This isn't the only way our information technology helps terrorists. Last year, a U.S. army intelligence report worried that terrorists could plan their attacks using Twitter, and there are unconfirmed reports that the Mumbai terrorists read the Twitter feeds about their attacks to get real-time information they could use. British intelligence is worried that terrorists might use voice over IP services such as Skype to communicate. Terrorists might recruit on Second Life and World of Warcraft. We already know they use websites to spread their message and possibly even to recruit.
Of course, all of this is exacerbated by open-wireless access, which has been repeatedly labeled a terrorist tool and which has been the object of attempted bans.
Mobile phone networks help terrorists, too. The Mumbai terrorists used them to communicate with each other. This has led some cities, including New York and London, to propose turning off mobile phone coverage in the event of a terrorist attack.
Let's all stop and take a deep breath. By its very nature, communications infrastructure is general. It can be used to plan both legal and illegal activities, and it's generally impossible to tell which is which.
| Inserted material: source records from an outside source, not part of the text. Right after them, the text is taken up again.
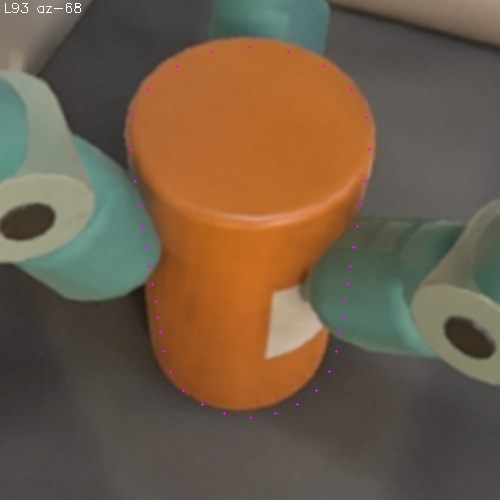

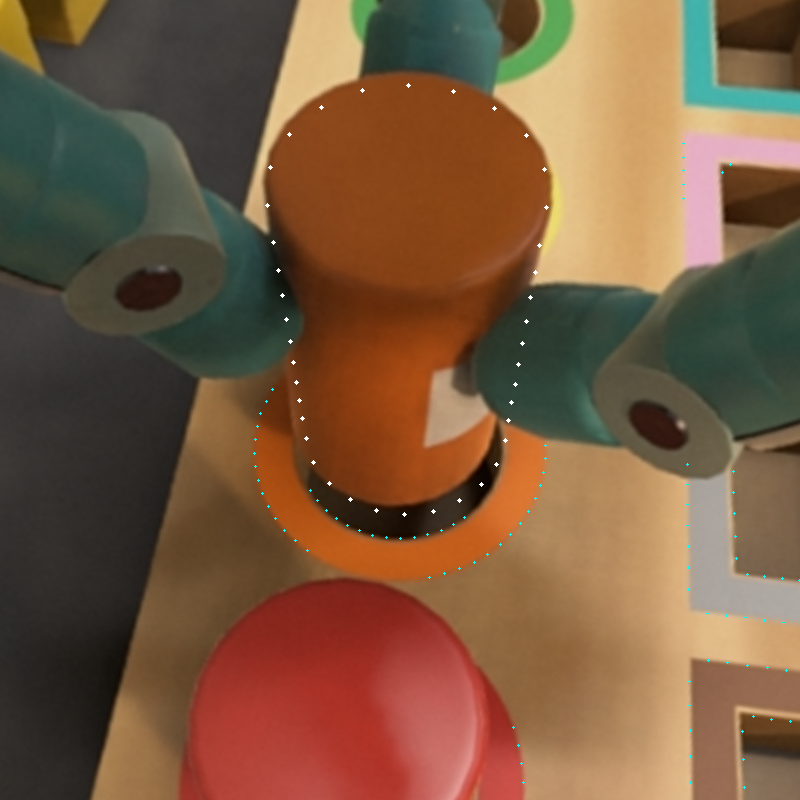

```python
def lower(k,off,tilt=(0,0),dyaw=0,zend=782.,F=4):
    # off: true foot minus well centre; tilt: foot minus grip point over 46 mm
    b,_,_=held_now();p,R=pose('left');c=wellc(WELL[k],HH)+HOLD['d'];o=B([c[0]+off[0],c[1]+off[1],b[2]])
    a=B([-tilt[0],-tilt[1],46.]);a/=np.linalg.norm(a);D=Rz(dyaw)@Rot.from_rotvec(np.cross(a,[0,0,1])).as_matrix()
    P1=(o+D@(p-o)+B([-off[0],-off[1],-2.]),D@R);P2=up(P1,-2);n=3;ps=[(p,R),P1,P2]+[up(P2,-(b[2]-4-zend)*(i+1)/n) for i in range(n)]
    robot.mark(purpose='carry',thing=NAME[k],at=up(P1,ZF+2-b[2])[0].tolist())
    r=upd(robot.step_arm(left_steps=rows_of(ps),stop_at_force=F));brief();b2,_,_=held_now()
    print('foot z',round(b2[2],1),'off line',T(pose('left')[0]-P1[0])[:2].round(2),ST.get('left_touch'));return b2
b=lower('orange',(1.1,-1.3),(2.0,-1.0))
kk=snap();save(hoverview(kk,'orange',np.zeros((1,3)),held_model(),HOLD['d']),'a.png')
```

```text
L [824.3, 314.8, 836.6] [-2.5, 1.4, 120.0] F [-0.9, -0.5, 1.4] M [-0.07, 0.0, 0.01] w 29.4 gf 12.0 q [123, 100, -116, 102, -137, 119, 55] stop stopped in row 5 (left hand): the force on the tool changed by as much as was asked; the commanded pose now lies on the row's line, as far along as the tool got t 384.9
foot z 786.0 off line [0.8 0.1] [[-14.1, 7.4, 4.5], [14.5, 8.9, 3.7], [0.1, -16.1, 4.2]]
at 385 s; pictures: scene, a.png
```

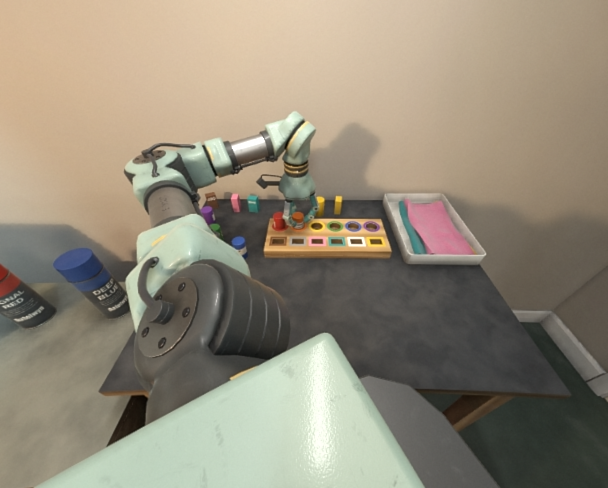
When I send and receive e-mail, it looks exactly the same as a terrorist doing the same thing. To the mobile phone network, a call from one terrorist to another looks exactly the same as a mobile phone call from one victim to another. Any attempt to ban or limit infrastructure affects everybody. If India bans Google Earth, a future terrorist won't be able to use it to plan; nor will anybody else. Open Wi-Fi networks are useful for many reasons, the large majority of them positive, and closing them down affects all those reasons. Terrorist attacks are very rare, and it is almost always a bad trade-off to deny society the benefits of a communications technology just because the bad guys might use it too.
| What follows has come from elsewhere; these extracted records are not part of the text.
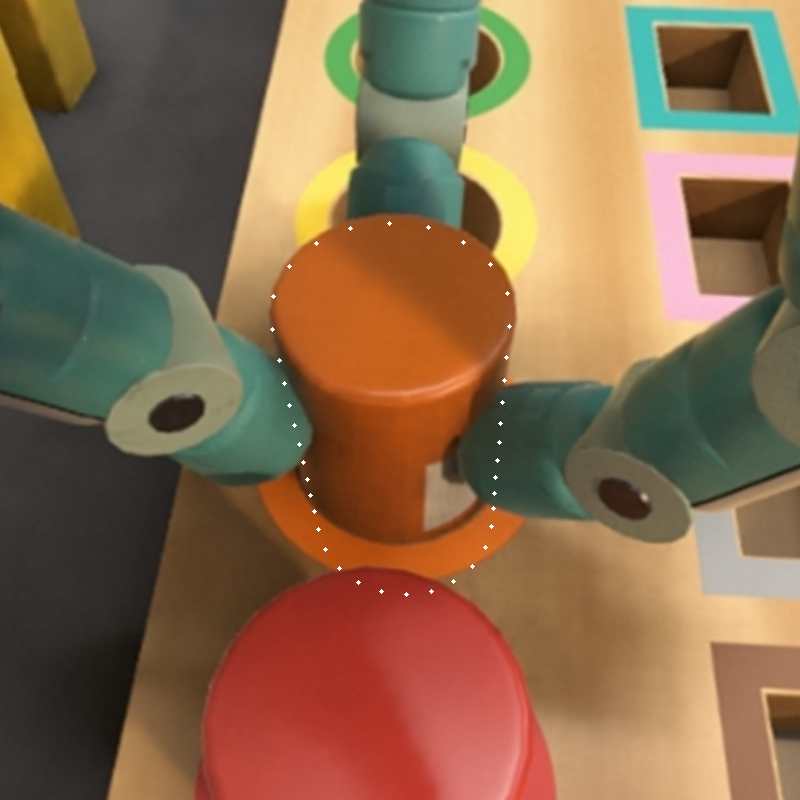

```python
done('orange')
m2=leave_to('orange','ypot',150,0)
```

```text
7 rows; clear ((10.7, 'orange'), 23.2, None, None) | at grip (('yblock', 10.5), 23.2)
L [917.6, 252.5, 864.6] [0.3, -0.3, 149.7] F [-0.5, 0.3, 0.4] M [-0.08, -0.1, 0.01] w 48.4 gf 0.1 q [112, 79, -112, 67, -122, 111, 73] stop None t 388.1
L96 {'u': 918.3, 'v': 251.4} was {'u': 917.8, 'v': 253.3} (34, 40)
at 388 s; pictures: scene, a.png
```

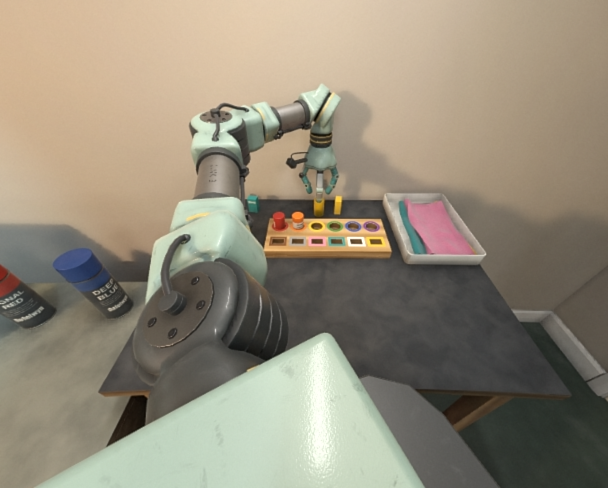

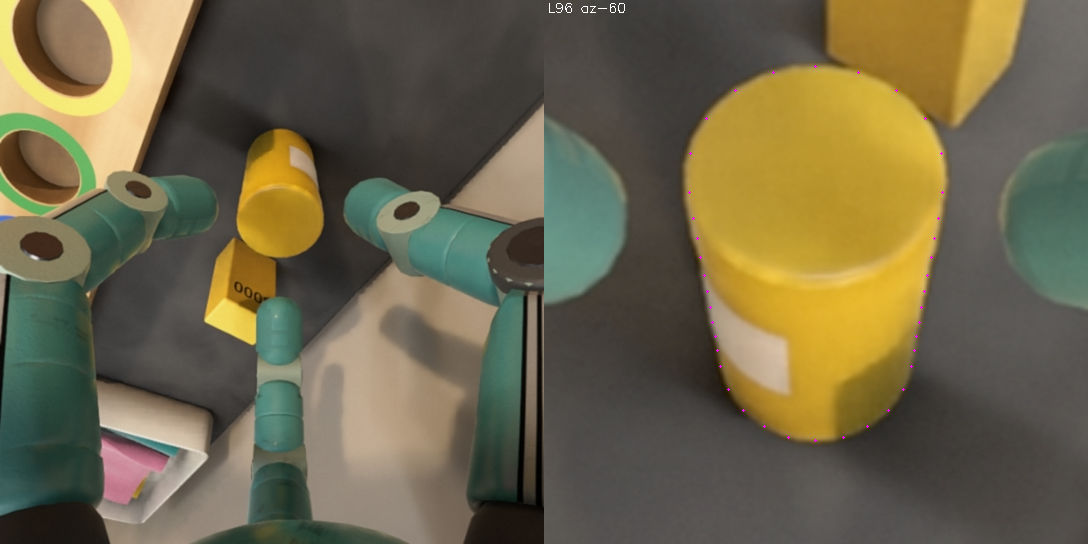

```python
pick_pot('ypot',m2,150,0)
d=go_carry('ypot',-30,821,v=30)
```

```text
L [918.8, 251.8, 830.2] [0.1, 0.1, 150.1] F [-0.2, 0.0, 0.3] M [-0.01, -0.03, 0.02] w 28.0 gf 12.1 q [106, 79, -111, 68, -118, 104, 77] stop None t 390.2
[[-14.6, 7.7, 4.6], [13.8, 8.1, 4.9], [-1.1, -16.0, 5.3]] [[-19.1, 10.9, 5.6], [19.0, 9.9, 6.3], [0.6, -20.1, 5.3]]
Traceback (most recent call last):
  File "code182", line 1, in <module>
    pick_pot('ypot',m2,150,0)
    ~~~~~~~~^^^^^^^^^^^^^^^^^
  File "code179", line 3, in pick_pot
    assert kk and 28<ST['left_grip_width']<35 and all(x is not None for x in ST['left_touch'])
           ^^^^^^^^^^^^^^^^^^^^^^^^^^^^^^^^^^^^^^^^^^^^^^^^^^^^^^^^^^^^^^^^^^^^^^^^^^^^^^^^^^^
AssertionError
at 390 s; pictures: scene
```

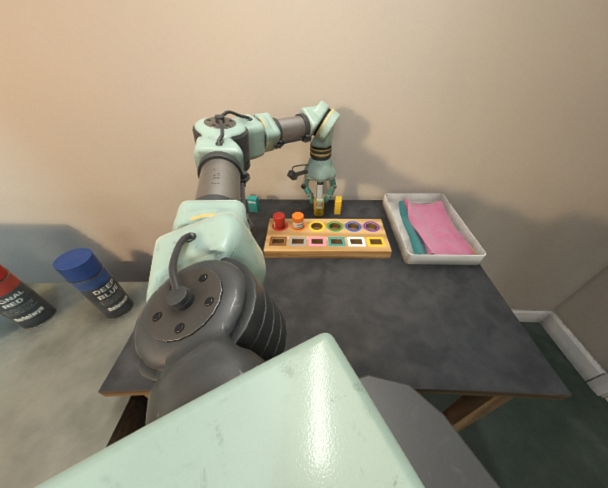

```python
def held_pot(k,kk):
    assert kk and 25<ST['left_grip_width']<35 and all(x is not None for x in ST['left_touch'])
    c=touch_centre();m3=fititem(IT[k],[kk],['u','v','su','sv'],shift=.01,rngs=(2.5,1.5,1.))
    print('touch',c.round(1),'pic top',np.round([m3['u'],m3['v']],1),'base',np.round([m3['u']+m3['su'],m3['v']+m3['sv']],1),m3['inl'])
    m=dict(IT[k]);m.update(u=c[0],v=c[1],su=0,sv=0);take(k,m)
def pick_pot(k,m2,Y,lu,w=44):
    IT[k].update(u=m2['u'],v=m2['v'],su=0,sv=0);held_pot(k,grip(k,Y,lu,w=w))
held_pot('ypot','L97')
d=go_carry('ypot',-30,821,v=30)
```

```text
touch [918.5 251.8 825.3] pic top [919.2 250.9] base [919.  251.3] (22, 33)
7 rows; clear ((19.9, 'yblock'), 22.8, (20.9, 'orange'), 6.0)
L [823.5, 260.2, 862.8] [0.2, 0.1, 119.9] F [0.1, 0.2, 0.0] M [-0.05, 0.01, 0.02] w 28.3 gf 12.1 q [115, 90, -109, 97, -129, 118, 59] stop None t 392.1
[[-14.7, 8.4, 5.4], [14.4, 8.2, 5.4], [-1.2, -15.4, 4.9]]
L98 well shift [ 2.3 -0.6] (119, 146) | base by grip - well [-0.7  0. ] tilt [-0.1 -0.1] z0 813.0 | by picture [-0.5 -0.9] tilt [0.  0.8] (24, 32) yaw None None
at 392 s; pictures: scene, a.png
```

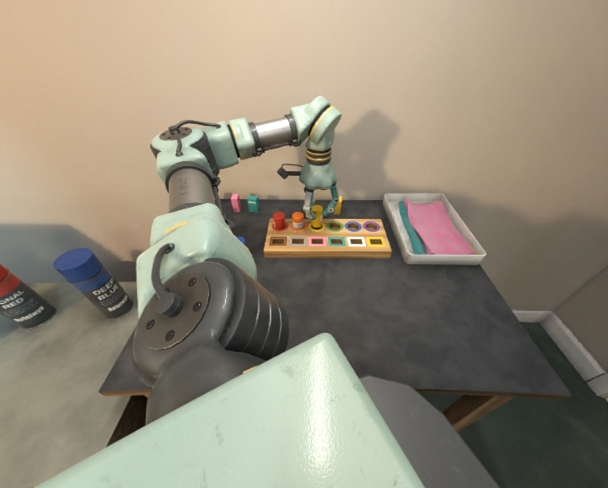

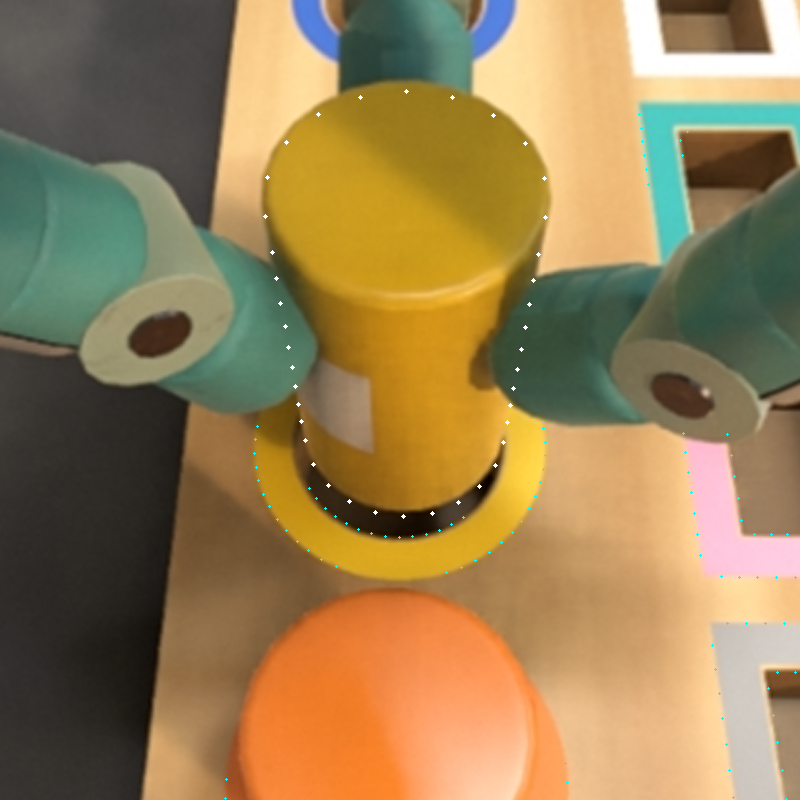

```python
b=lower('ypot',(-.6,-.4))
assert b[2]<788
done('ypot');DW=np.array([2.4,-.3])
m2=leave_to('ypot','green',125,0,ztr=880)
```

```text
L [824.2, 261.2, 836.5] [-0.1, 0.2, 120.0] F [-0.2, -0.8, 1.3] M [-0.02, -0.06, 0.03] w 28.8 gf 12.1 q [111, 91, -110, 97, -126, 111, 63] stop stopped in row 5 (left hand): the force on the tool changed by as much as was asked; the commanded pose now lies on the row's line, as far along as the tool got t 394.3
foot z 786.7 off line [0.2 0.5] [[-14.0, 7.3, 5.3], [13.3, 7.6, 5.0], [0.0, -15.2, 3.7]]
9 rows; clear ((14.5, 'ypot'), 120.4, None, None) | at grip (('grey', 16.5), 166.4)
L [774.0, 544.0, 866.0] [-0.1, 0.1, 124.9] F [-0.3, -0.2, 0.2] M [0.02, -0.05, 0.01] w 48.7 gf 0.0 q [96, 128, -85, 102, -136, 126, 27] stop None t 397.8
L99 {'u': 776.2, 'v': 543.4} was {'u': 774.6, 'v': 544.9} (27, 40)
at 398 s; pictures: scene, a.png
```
Communications infrastructure is especially valuable during a terrorist attack. Twitter was the best way for people to get real-time information about the attacks in Mumbai. If the Indian government shut Twitter down -- or London blocked mobile phone coverage -- during a terrorist attack, the lack of communications for everyone, not just the terrorists, would increase the level of terror and could even increase the body count. Information lessens fear and makes people safer.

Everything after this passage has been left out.